Wlasnie dostalam wiadomosc... Kilka slow i prosba zebym sie odezwala.

Wroce w srode. Nie w poniedzialek jak obiecywalem tobie tyle razy. Bo cos tam. A co mnie to obchodzi??? Jakby chcial bybly juz tu dzisiaj w ciagu paru godzin. Mial wrocic wczoraj, bo nie chial pchac sie pociagiem w weekend. Dzis jest sobota. A teraz jeszcze to?

 Czy ja sie juz nie licze? Czemu ja mam byc zawsze ostatnia za calym szeregiem osob, ktore u niego maja pierwszenstwo. Najpierw mi pisze ze strasznie za mna teskni, ze nie moze sie doczekac zeby mnie zobaczyc, z potem cos takiego. Czemu ja mam zawsze takie parszywe szczescie w zyciu ze zakochuje w osobach, ktore mnie maja za nic? Moze ja po prostu jestem nikim? Dobra wiem. Dwa dni to prawie zadna roznica. Ale dla mnie to jak wiecznosc. Juz naprawde nie wiem co mam robic. A jak sie tak cieszylam... Ze go zobacze, pocaluje, dotkne...

 DLACZEGO!!!!!!!!!!!!!!!!!????????????????? 

joisan   
sie 03 2002 O Tym Jak Spotkalam Scorpyiego I O Przyjazni....
Komentarze (1)

W czwartek poznalam wreszcie Scorpiego. Ale bylo fajnie. Nie wiem czy sie ze mna zgodzicie, ale im mniej kogos znamy tym wiecej jest tematow do rozmowy. Na czacie raczej rzadko kiedy rozmaiwalismy, moze poza jakimis glupimi tekstami... A w czwartek bylo super!

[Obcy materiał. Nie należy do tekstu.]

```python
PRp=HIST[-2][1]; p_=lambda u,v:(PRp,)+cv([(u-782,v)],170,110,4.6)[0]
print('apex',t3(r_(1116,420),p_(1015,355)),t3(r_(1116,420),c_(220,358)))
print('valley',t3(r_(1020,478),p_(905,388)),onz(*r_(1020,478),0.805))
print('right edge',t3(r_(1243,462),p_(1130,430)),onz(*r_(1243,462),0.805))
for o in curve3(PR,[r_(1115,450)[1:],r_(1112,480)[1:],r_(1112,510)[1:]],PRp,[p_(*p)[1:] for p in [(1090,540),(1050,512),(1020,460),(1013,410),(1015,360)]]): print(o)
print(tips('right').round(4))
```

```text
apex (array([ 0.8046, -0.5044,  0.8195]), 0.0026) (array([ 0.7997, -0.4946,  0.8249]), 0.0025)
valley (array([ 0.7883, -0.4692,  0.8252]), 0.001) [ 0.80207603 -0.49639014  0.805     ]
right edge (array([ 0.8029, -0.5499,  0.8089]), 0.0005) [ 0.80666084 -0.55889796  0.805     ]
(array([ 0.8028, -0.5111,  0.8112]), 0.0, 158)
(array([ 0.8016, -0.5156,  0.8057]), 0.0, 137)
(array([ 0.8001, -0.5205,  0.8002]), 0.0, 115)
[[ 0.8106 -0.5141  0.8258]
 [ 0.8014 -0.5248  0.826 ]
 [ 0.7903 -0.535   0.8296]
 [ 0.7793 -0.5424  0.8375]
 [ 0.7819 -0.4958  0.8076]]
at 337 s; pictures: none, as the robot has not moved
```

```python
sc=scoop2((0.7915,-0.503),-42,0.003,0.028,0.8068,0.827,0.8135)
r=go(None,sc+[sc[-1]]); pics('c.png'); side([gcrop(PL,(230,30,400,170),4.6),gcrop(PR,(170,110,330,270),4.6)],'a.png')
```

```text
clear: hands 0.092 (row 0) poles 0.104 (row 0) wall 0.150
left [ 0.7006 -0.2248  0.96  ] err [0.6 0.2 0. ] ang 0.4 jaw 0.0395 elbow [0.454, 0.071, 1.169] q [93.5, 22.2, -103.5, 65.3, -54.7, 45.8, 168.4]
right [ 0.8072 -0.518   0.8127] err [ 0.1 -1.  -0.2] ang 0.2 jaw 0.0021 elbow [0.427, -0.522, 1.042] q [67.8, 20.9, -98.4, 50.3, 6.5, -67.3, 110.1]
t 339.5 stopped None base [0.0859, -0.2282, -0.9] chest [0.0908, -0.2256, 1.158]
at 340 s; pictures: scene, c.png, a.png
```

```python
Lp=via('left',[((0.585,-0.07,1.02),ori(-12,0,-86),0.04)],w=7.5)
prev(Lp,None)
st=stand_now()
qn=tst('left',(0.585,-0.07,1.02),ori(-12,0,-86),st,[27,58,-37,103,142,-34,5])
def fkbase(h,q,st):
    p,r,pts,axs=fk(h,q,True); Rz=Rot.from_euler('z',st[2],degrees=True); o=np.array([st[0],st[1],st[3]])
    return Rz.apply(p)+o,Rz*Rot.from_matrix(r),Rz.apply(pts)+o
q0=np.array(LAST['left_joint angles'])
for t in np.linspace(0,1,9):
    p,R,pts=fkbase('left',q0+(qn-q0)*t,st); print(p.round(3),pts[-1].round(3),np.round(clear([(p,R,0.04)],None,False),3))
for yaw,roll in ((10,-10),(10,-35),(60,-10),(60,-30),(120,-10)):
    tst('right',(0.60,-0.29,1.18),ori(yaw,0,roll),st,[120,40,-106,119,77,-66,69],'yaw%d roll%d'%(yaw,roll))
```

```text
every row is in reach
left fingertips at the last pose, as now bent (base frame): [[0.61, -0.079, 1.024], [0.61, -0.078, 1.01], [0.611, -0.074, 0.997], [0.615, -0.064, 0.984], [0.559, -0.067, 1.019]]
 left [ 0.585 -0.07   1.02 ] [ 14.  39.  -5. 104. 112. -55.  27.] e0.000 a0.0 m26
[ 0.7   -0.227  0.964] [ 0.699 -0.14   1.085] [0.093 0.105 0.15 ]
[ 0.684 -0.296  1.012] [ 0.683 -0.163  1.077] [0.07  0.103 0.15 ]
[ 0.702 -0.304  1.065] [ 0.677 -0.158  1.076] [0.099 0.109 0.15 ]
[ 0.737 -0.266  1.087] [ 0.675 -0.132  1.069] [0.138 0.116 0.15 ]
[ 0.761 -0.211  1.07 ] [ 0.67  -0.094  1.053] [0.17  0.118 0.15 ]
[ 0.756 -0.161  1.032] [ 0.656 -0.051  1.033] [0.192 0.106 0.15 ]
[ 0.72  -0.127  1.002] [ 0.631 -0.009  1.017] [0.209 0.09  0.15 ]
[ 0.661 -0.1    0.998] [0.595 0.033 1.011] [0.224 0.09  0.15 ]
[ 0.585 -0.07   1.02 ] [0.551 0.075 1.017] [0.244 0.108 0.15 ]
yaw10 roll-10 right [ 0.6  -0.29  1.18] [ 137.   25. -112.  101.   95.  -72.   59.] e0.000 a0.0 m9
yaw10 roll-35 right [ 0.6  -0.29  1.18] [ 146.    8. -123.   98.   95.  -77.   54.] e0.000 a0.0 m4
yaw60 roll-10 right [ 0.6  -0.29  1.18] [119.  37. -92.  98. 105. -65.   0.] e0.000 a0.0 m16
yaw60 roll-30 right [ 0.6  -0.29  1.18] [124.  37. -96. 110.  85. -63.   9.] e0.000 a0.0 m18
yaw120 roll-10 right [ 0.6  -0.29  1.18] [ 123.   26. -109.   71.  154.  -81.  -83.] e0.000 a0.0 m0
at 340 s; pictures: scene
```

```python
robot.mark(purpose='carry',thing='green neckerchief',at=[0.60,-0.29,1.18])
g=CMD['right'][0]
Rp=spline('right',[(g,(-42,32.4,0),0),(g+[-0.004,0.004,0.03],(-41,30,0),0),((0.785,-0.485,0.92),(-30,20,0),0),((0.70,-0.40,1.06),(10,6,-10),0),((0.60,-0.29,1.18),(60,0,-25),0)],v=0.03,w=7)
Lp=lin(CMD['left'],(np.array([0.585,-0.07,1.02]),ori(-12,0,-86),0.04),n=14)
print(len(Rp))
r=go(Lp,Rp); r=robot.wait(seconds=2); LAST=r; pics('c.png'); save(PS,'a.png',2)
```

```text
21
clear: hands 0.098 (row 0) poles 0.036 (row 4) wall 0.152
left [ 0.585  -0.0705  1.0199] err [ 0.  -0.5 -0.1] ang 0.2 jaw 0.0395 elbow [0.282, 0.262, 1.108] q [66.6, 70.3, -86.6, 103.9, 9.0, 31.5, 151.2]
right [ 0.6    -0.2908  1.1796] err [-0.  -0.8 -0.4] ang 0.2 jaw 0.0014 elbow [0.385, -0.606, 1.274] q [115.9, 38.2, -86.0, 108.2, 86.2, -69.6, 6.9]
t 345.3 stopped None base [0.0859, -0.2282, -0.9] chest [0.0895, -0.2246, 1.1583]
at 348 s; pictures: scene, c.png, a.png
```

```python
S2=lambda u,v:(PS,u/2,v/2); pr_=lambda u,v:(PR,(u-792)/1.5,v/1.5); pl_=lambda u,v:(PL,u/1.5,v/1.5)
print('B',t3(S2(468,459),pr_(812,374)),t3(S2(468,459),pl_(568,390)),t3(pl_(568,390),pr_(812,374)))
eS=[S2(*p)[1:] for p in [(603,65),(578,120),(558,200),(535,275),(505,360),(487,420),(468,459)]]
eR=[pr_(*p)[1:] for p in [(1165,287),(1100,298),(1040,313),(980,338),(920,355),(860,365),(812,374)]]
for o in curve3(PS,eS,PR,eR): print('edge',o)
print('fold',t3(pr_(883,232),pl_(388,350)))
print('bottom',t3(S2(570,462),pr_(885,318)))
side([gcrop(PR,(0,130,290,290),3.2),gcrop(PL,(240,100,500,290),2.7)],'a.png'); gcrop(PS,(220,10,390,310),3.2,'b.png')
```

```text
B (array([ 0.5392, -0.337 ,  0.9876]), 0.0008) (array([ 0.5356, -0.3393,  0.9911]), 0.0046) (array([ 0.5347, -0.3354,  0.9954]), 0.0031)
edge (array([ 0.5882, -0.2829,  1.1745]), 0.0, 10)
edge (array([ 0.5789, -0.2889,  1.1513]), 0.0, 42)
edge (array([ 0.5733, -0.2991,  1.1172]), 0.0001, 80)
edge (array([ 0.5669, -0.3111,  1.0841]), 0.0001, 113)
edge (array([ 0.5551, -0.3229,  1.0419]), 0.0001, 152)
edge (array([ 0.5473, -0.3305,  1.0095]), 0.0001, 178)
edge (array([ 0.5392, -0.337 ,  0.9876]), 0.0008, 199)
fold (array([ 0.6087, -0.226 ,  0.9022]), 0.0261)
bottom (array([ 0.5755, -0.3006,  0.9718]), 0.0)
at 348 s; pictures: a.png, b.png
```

 Oczywiscie na mniejsce przybyl jak zwykle spozniona (wole zeby inni na mnie czekali, a nie ja na nich:P) Patrze idzie Scorpi na przeciwko mnie. Obrzucil mnie "Lekko" skacowanym wzrokiem i usiadl na lawce. Co zabawne ja wiedzialam jak wyglada, a on nie mial pojecia jak ja:) Nio wiec podchodze i rozmowa sama sie krecila. Sep sepowi piwo kupil(czyt. On mi;) i usiedlismy na lawce i calkiem kulturalnie je pilismy. Ale i tak "zupa" sie zdazyla zrobic wiec koncowka to byla meczarnia. Ale potem spotkal kumpla z podstawowki, ktore nie widzial od 2 lat... I czego ja sie o nim nie nasluchalam:) Biedaczek:) Wiec mnie uprowadzil pod Opera(jeszcze standardowo stajenka pegaza po drodze), bo stwierdzil, ze i tak za duzo o nim wiem:) Jeszcze mu niezla renome zrobilam, bo mialam spiwor ze soba, bo potem mialam isc nad Warte i grac w Twistera:) Ach ta moja niewyparzona geba... Potem lezelismy na nedznych resztach trawy, ktorej nie zabily buldorzery i gadalismy o wszystkim. No koncu zabral mi ksiazke, ktora mialam mu przekazac dla Thorina, zeby jak powiedzial "miec prertekst do nastepnego spotkania". No i oczywiscie dostal moj numer telefony zapisany szminka na lapce(ale nie pozwolil mi narysowac serduszka:)ech... A ja idac nad Warte usmiechalam sie jak kretynka, bo juz dawno tak dobrze sie nie bawilam i nasmialam.  A poza tym stwierdzil ze jestem bardzije zboczona od niego, a to chyba komplement...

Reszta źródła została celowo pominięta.